Nakai’s wife Tsuyako (Hiroko Sakuramachi), to take an example, at first seems to only fulfil the genre role of the dutiful wife, but one second act conflict suddenly reveals her inner life and the struggles she goes through while keeping up appearances, providing the film not only with a sudden jolt of “wait, that’s not how ninkyo eiga work!” but also emphasising one of the film’s thematic undercurrents: the utter destructiveness of a way of life that knows no compromise and lets problems grow and fester until they are only resolved in the most violent and destructive ways. Every character in the movie goes through this, or something comparable, and all of them end up destroyed or dead – and the film clearly isn’t applauding this as the only honourable way to exist but treats it as the tragedy it is.
There is indeed a great deal of compassion for its characters in the film, not the sentimental kind yakuza movies (and their fans, me not excluded) generally prefer, but one that feels more humane, sadder and more subtle.
In large part, this effect of greater emotional nuance is enabled by Yamashita’s restrained and intensely focussed direction. This is a film without any distractions in staging, tight framing that is meant to keep the viewer as close to the characters as possible, and not a second of material on screen that isn’t important to the characters or the plot. This means none of the actors can afford to overact or fall back on the simpler tricks in their toolkits – every moment of drama is earned through their complicated portrayals of complicated feelings and relationships. Even Wakayama, not an actor who appeared to like to be subtle (and whom I usually love for it), follows suit, and gives one of the most nuanced and human performances I’ve ever seen from him. Consequently, the film develops an uncommon emotional pull, a feeling of witnessing a genuine tragedy evolve, instead of a series of ritualized scenes that end in an explosion of violence.
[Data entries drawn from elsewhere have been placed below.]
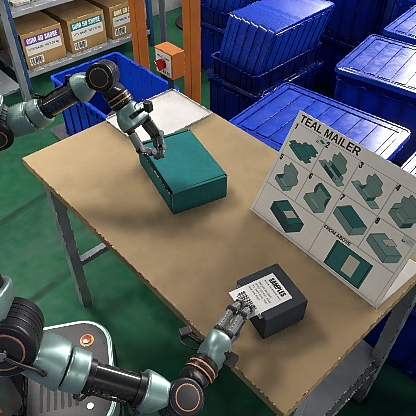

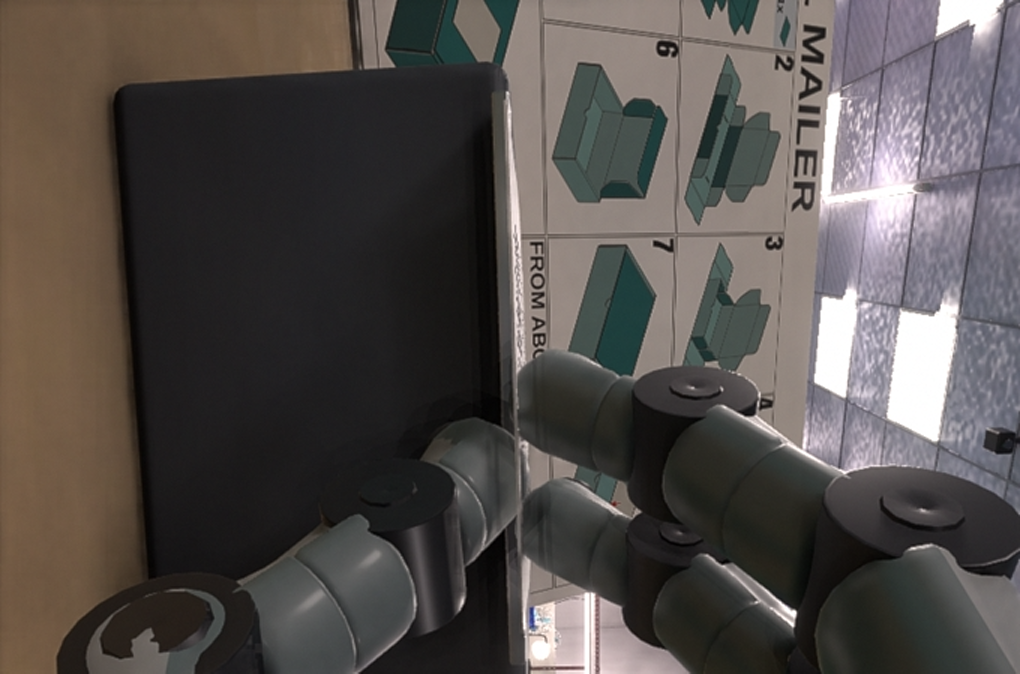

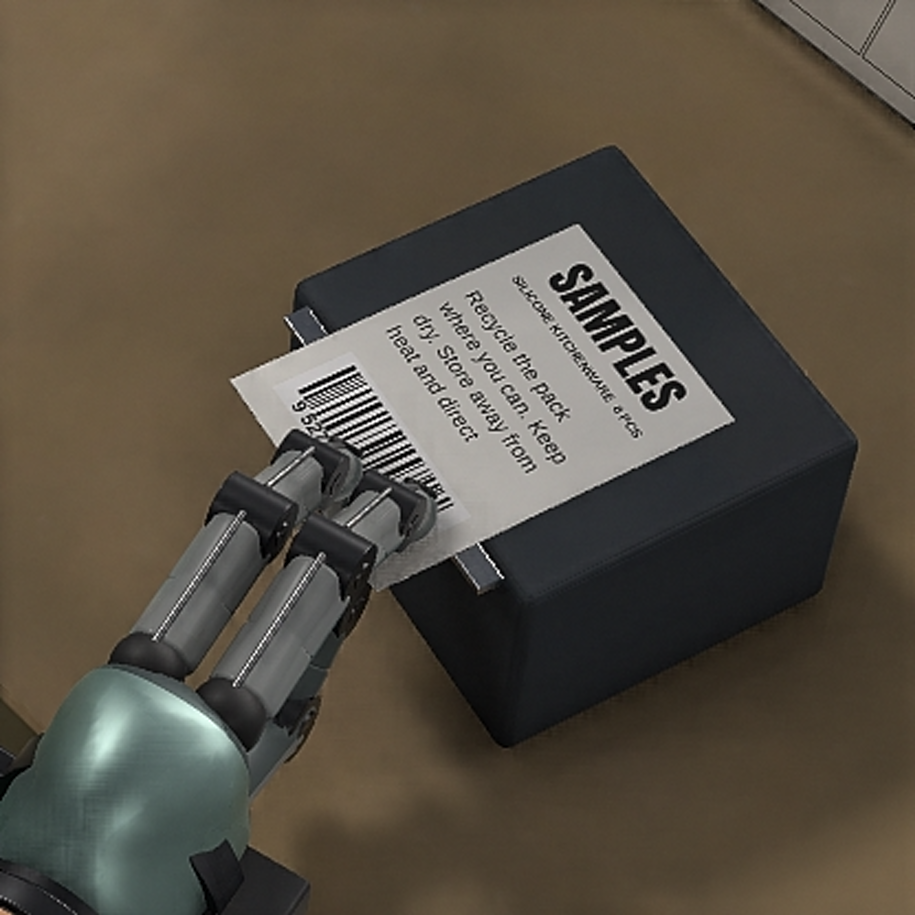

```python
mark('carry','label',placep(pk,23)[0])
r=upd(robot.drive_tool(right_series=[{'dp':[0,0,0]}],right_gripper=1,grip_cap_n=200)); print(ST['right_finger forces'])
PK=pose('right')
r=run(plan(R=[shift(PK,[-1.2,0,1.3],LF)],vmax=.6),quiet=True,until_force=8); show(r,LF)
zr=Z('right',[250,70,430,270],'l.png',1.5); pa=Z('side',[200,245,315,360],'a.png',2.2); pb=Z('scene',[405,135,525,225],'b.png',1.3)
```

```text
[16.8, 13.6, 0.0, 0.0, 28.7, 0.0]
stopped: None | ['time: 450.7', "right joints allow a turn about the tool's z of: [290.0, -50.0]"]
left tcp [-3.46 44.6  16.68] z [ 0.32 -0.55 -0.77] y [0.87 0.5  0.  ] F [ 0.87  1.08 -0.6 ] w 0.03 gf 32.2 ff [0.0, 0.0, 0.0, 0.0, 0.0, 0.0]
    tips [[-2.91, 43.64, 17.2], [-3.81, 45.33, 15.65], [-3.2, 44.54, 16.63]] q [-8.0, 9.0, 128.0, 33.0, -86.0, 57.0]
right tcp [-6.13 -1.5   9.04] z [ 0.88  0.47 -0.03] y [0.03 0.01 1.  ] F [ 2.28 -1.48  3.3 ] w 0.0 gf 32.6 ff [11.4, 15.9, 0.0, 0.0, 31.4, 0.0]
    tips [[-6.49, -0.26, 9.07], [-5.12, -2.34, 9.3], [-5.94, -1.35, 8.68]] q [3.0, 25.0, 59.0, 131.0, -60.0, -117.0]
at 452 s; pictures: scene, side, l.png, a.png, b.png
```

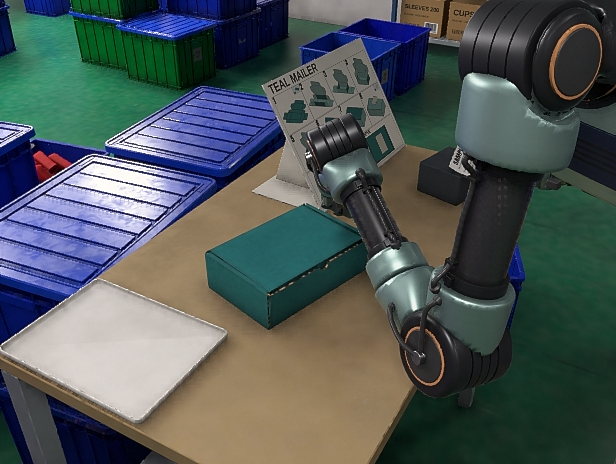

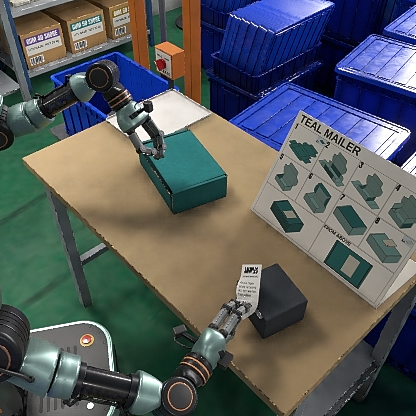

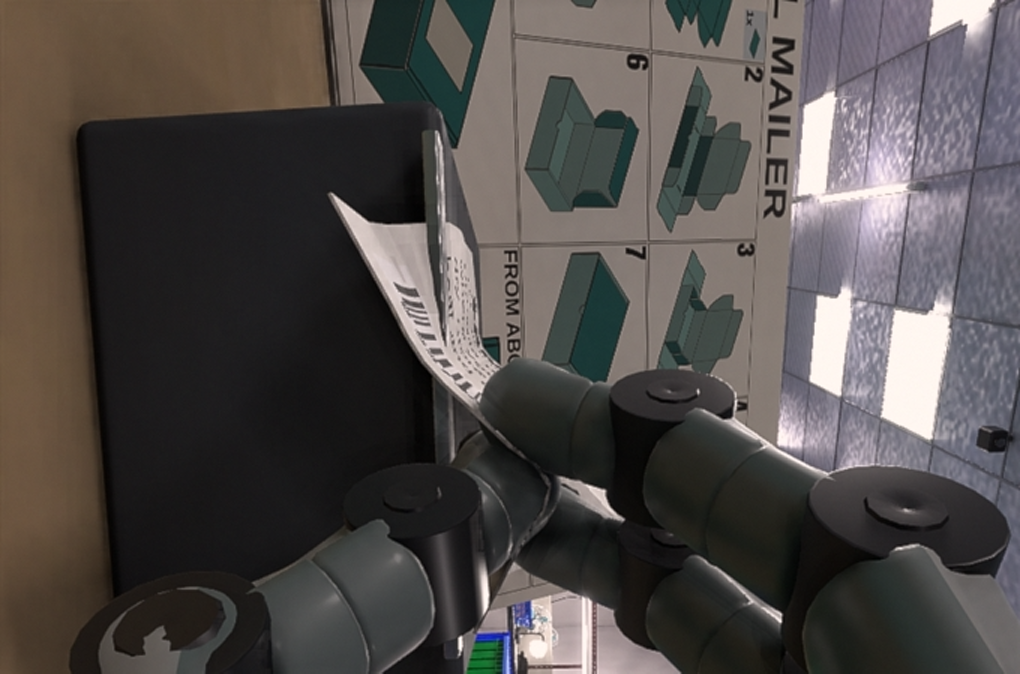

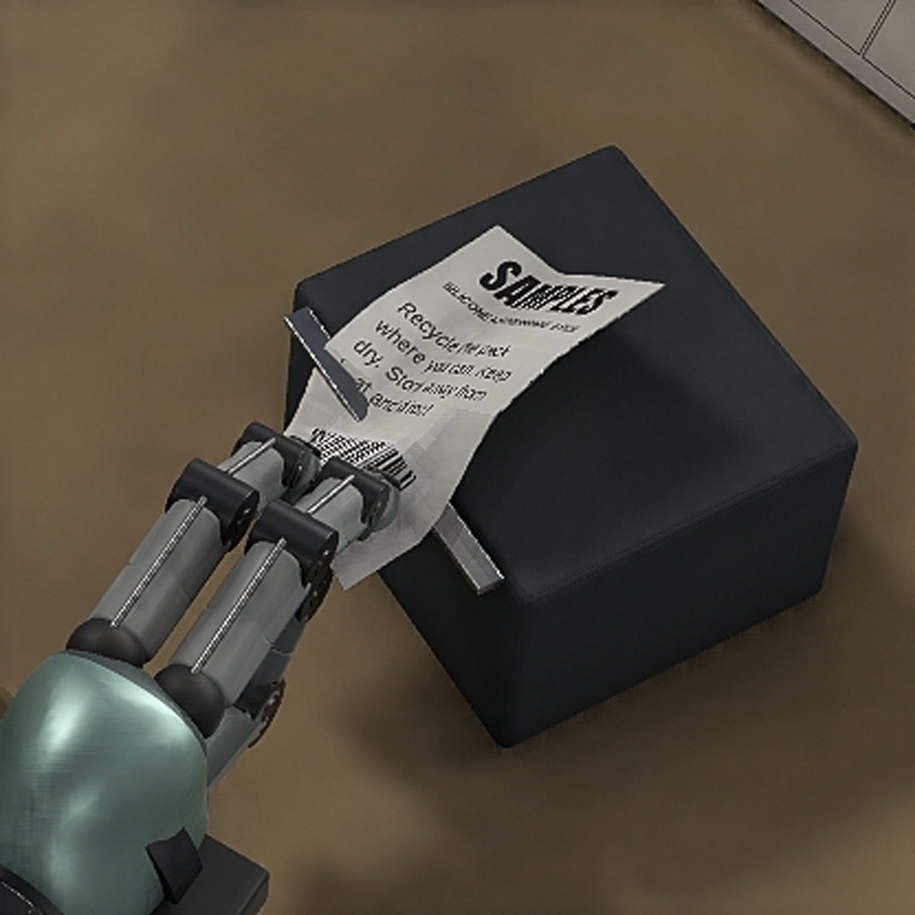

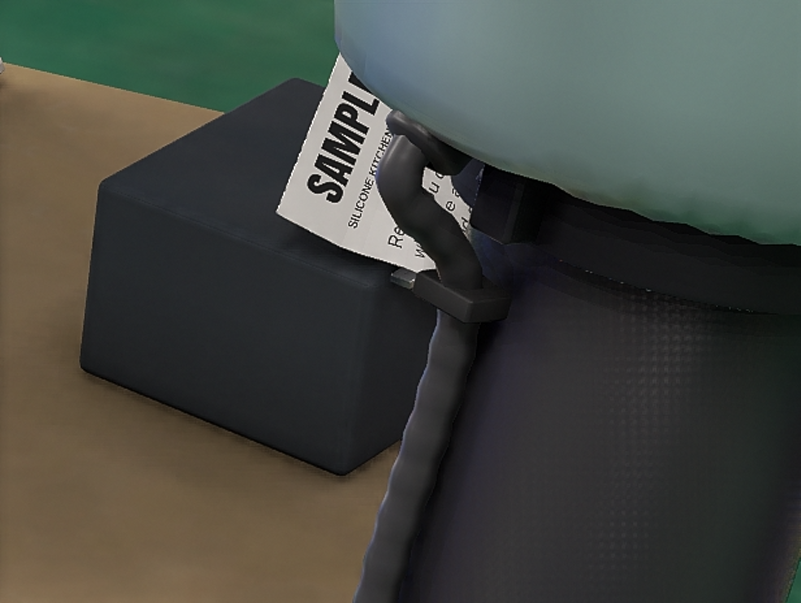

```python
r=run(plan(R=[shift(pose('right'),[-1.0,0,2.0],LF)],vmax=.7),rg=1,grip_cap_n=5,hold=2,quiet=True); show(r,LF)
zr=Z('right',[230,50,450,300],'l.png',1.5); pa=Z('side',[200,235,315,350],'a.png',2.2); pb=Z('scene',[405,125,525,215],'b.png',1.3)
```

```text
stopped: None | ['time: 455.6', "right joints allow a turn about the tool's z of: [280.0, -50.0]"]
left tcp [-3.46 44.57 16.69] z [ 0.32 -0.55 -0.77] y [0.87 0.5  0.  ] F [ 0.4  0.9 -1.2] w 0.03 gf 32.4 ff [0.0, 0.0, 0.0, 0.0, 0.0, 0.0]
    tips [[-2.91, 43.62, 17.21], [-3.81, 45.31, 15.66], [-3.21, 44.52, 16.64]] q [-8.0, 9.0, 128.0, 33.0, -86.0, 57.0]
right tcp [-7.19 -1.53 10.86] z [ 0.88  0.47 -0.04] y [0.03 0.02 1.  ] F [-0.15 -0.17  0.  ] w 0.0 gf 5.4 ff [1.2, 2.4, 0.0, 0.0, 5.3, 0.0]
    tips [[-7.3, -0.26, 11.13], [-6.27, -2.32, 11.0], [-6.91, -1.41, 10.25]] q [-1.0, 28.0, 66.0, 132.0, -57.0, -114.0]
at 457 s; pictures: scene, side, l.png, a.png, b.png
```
Even here, at the climax, the movie refuses the sure-fire way to please the audience of its genre. Instead of showing is the mandatory showdown between Nakai and a large group of enemies, the film cuts away from it. It makes sense too, for the violence that’s actually important for Nakai came before and will come after that fight, and that violence is brutal, and short, and looks the exact opposite of fun.